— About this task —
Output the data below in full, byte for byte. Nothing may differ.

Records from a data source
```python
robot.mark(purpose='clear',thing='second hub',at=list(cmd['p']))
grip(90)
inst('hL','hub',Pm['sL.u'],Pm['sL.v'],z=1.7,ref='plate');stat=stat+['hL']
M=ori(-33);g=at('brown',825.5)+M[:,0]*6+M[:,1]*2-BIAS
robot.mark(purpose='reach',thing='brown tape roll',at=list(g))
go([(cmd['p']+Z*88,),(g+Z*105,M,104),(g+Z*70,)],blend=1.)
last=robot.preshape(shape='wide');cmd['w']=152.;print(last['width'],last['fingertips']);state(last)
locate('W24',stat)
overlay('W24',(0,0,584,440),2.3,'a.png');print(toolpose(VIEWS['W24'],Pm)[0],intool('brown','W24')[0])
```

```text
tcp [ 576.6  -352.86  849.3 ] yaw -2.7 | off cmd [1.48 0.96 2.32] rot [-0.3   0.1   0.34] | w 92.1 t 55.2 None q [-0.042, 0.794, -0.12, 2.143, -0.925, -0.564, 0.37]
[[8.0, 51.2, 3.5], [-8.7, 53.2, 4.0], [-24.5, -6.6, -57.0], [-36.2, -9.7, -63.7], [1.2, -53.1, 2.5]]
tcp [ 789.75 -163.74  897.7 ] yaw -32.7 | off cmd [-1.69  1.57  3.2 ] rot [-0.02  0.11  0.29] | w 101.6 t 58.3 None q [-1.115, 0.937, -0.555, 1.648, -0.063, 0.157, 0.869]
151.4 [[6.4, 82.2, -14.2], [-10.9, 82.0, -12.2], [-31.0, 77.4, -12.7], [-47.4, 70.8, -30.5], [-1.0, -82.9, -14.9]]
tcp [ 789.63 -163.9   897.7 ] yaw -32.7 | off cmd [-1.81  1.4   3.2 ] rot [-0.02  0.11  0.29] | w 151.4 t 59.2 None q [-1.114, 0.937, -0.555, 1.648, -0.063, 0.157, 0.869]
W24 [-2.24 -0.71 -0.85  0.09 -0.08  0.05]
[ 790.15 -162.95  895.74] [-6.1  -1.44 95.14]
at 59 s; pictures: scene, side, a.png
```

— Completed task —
```python
robot.mark(purpose='clear',thing='second hub',at=list(cmd['p']))
grip(90)
inst('hL','hub',Pm['sL.u'],Pm['sL.v'],z=1.7,ref='plate');stat=stat+['hL']
M=ori(-33);g=at('brown',825.5)+M[:,0]*6+M[:,1]*2-BIAS
robot.mark(purpose='reach',thing='brown tape roll',at=list(g))
go([(cmd['p']+Z*88,),(g+Z*105,M,104),(g+Z*70,)],blend=1.)
last=robot.preshape(shape='wide');cmd['w']=152.;print(last['width'],last['fingertips']);state(last)
locate('W24',stat)
overlay('W24',(0,0,584,440),2.3,'a.png');print(toolpose(VIEWS['W24'],Pm)[0],intool('brown','W24')[0])
```

```text
tcp [ 576.6  -352.86  849.3 ] yaw -2.7 | off cmd [1.48 0.96 2.32] rot [-0.3   0.1   0.34] | w 92.1 t 55.2 None q [-0.042, 0.794, -0.12, 2.143, -0.925, -0.564, 0.37]
[[8.0, 51.2, 3.5], [-8.7, 53.2, 4.0], [-24.5, -6.6, -57.0], [-36.2, -9.7, -63.7], [1.2, -53.1, 2.5]]
tcp [ 789.75 -163.74  897.7 ] yaw -32.7 | off cmd [-1.69  1.57  3.2 ] rot [-0.02  0.11  0.29] | w 101.6 t 58.3 None q [-1.115, 0.937, -0.555, 1.648, -0.063, 0.157, 0.869]
151.4 [[6.4, 82.2, -14.2], [-10.9, 82.0, -12.2], [-31.0, 77.4, -12.7], [-47.4, 70.8, -30.5], [-1.0, -82.9, -14.9]]
tcp [ 789.63 -163.9   897.7 ] yaw -32.7 | off cmd [-1.81  1.4   3.2 ] rot [-0.02  0.11  0.29] | w 151.4 t 59.2 None q [-1.114, 0.937, -0.555, 1.648, -0.063, 0.157, 0.869]
W24 [-2.24 -0.71 -0.85  0.09 -0.08  0.05]
[ 790.15 -162.95  895.74] [-6.1  -1.44 95.14]
at 59 s; pictures: scene, side, a.png
```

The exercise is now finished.